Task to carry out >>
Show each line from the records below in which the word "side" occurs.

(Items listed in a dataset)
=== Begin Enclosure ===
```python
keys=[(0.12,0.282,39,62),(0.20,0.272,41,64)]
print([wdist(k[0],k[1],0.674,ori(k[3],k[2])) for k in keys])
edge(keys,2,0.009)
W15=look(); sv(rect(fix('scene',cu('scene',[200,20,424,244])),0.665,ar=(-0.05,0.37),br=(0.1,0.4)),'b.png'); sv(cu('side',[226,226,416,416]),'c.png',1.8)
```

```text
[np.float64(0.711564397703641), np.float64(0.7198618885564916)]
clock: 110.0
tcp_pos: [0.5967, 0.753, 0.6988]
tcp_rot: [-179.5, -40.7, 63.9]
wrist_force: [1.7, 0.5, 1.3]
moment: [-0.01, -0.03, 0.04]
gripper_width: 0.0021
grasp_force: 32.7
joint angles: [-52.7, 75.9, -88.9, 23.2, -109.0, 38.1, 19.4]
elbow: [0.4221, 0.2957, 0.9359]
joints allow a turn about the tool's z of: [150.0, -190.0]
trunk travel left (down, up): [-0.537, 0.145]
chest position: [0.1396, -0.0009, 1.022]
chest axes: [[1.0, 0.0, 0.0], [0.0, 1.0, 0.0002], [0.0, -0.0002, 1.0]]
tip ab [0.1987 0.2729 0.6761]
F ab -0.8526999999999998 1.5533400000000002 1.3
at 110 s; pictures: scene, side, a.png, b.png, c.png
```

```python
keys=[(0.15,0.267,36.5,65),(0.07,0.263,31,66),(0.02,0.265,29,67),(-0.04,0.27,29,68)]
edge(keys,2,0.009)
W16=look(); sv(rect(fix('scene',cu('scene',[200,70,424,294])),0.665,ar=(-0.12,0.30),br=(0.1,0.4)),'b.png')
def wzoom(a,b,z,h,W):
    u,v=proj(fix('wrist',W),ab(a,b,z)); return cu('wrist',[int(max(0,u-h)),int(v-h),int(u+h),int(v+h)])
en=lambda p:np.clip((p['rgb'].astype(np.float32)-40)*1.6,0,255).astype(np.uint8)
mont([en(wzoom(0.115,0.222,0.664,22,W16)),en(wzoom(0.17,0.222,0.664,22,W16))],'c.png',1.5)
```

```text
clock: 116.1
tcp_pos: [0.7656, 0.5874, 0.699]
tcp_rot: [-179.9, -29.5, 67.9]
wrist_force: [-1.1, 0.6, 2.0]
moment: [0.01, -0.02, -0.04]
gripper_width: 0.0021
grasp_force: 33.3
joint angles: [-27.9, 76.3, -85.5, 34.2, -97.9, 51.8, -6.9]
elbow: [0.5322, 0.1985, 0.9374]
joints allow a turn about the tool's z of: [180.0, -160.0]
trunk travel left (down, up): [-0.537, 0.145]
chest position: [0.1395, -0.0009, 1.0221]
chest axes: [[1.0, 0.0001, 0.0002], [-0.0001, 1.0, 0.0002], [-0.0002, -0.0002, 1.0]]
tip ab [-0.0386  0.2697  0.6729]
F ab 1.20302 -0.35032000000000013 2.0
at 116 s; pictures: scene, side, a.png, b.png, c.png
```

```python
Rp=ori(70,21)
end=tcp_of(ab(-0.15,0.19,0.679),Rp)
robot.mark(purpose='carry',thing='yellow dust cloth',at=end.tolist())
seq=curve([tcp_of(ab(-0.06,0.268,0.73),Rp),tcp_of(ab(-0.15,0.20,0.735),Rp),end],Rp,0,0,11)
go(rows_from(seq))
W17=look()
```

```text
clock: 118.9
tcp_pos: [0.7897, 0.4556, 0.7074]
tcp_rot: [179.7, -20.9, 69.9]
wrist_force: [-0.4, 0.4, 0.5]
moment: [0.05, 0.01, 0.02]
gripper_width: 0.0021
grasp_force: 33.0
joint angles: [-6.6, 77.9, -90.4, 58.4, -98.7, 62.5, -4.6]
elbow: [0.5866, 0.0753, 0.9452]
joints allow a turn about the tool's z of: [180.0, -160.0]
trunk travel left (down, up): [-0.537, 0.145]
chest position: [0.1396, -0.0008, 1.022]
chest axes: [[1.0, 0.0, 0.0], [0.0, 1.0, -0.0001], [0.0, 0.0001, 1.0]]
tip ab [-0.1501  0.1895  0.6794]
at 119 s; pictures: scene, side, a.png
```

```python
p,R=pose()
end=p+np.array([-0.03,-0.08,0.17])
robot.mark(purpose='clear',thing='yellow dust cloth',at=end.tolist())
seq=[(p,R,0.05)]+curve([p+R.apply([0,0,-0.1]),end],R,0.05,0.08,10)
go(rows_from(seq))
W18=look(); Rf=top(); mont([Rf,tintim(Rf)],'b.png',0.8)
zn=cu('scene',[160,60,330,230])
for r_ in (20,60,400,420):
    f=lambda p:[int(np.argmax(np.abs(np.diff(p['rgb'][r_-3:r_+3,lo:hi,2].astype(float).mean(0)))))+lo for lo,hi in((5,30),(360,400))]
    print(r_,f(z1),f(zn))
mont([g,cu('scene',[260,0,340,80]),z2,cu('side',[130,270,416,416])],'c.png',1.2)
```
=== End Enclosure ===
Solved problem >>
W15=look(); sv(rect(fix('scene',cu('scene',[200,20,424,244])),0.665,ar=(-0.05,0.37),br=(0.1,0.4)),'b.png'); sv(cu('side',[226,226,416,416]),'c.png',1.8)
at 110 s; pictures: scene, side, a.png, b.png, c.png
at 116 s; pictures: scene, side, a.png, b.png, c.png
at 119 s; pictures: scene, side, a.png
mont([g,cu('scene',[260,0,340,80]),z2,cu('side',[130,270,416,416])],'c.png',1.2)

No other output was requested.